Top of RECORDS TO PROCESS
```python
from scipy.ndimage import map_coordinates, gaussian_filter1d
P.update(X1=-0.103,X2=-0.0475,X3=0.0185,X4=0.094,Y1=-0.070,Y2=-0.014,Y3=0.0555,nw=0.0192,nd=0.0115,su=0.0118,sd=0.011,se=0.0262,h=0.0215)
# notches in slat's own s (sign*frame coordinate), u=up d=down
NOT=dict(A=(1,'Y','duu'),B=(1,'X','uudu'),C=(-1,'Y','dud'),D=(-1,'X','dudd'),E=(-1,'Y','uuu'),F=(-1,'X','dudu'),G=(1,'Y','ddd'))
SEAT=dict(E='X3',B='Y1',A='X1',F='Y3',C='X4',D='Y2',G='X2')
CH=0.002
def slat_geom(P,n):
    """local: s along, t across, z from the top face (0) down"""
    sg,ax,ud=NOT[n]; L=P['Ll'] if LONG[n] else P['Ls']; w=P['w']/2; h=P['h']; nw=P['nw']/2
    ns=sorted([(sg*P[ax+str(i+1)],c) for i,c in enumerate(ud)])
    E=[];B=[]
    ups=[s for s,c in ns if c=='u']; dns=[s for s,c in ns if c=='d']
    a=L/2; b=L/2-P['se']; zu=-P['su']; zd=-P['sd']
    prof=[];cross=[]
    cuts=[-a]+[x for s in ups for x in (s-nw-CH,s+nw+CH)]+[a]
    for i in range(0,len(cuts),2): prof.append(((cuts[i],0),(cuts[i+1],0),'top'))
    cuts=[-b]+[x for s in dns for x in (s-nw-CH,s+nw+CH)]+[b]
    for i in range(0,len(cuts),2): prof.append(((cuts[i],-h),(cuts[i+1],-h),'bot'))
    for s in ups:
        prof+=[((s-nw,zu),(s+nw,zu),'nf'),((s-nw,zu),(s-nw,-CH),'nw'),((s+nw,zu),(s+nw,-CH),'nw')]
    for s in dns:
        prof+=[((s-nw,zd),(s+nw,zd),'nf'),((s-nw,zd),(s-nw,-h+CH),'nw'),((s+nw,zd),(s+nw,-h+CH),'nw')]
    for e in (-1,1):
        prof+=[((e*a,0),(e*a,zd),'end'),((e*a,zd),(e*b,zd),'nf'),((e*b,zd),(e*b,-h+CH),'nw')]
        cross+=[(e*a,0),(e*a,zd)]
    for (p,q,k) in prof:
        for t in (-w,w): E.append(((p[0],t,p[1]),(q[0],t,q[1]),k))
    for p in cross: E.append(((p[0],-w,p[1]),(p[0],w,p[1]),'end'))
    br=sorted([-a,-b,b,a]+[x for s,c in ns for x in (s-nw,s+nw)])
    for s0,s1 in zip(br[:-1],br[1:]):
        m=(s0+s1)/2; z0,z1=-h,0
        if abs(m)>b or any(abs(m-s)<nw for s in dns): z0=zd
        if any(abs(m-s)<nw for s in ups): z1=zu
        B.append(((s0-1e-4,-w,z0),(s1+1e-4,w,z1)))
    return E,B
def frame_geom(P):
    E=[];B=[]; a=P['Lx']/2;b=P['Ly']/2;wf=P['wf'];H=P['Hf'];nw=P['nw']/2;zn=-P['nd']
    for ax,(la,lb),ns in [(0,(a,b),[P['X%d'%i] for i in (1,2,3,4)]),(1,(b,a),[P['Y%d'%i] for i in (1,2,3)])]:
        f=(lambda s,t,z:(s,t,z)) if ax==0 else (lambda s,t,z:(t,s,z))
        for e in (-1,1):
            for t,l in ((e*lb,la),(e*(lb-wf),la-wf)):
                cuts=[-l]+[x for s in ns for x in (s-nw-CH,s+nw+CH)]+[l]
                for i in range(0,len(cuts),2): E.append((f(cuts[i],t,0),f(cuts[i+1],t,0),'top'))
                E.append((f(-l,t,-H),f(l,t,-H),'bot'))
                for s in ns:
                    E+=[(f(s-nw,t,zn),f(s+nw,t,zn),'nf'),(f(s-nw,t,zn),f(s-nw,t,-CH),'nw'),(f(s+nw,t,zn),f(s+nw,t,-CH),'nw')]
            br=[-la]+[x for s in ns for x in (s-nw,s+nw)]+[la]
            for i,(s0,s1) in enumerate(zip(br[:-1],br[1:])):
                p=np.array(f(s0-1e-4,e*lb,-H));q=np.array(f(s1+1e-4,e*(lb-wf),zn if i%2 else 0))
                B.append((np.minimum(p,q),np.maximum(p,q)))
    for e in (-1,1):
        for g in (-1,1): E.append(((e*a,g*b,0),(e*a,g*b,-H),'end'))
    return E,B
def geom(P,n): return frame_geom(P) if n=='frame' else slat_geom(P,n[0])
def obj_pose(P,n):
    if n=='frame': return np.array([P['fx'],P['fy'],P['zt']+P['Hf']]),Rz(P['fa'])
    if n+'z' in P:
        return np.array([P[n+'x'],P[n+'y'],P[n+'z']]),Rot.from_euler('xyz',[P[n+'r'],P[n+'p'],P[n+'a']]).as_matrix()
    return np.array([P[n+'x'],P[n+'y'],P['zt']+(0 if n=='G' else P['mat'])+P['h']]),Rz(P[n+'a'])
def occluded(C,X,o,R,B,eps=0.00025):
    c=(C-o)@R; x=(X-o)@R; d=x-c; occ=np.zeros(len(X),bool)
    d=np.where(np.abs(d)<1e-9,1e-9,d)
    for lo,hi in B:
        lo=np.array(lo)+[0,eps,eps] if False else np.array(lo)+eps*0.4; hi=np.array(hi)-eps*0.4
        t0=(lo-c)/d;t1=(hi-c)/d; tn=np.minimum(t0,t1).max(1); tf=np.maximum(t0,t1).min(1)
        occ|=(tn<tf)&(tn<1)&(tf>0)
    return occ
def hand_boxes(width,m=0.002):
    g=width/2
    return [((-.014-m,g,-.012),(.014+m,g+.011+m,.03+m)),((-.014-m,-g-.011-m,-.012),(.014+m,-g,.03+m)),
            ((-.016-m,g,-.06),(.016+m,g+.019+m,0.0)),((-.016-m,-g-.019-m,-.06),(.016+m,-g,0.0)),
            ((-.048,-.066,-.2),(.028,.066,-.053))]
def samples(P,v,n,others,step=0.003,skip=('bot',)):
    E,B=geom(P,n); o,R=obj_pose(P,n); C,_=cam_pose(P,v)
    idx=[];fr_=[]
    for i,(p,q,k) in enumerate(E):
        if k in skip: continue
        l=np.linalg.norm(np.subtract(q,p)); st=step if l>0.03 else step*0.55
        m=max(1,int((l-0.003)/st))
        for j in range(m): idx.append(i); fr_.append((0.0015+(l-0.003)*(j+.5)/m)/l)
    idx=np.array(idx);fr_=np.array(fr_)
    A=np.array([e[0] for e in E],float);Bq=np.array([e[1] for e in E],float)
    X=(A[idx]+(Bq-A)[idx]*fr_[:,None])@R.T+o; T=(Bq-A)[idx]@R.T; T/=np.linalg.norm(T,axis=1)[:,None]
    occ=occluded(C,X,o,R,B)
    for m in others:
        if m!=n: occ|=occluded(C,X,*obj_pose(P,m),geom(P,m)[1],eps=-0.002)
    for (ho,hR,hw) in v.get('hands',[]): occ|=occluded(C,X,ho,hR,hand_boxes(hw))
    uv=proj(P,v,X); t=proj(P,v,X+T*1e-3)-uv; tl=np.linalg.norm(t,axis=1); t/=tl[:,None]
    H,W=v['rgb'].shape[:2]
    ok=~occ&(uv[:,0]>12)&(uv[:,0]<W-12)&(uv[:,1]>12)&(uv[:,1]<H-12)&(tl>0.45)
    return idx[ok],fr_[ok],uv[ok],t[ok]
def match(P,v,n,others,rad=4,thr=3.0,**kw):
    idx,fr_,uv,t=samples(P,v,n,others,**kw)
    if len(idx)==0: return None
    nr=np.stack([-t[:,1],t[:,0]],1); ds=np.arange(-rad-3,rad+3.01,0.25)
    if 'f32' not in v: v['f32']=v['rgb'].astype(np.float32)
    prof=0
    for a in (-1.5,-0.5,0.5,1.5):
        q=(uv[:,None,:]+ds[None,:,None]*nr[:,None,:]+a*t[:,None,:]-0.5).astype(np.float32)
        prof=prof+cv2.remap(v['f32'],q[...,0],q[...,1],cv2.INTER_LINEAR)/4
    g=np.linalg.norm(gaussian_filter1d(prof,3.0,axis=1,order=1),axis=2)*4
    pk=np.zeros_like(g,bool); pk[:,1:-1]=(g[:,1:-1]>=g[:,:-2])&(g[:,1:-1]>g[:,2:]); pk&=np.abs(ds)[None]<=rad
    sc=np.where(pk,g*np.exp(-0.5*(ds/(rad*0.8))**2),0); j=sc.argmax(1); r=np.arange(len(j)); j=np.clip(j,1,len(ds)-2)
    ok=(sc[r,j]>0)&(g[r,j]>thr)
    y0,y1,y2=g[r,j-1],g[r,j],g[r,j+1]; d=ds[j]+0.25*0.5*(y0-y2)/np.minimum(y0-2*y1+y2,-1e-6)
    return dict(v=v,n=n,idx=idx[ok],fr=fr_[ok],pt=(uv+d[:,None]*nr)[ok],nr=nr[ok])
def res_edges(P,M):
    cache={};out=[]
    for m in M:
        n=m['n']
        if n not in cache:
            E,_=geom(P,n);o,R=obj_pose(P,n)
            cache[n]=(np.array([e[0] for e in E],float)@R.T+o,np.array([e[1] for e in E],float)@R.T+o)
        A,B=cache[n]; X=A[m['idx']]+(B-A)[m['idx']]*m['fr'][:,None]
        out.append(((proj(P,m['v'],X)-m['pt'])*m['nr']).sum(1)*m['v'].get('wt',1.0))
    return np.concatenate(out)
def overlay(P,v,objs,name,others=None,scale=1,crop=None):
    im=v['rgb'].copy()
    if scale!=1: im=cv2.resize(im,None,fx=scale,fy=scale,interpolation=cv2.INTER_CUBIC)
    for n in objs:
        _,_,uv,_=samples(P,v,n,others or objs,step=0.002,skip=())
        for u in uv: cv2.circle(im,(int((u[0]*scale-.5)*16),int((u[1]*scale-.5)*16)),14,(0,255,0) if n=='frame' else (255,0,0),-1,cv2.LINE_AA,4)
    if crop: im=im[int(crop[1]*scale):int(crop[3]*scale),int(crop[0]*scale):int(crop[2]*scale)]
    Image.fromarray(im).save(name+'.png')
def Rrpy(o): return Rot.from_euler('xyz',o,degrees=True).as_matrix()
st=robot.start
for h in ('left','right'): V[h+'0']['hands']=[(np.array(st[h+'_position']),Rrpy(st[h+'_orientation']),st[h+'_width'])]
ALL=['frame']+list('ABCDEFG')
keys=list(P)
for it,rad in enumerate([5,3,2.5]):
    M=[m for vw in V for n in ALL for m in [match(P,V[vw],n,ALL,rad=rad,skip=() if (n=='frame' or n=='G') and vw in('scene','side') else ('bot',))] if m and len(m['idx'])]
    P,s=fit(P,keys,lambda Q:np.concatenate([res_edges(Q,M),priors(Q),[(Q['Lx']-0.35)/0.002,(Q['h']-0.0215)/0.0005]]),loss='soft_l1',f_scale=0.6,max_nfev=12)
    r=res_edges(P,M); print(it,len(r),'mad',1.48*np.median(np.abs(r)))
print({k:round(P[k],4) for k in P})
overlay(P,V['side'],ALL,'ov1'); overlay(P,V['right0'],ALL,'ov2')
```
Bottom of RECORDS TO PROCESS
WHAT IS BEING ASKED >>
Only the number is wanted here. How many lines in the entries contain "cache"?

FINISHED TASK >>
4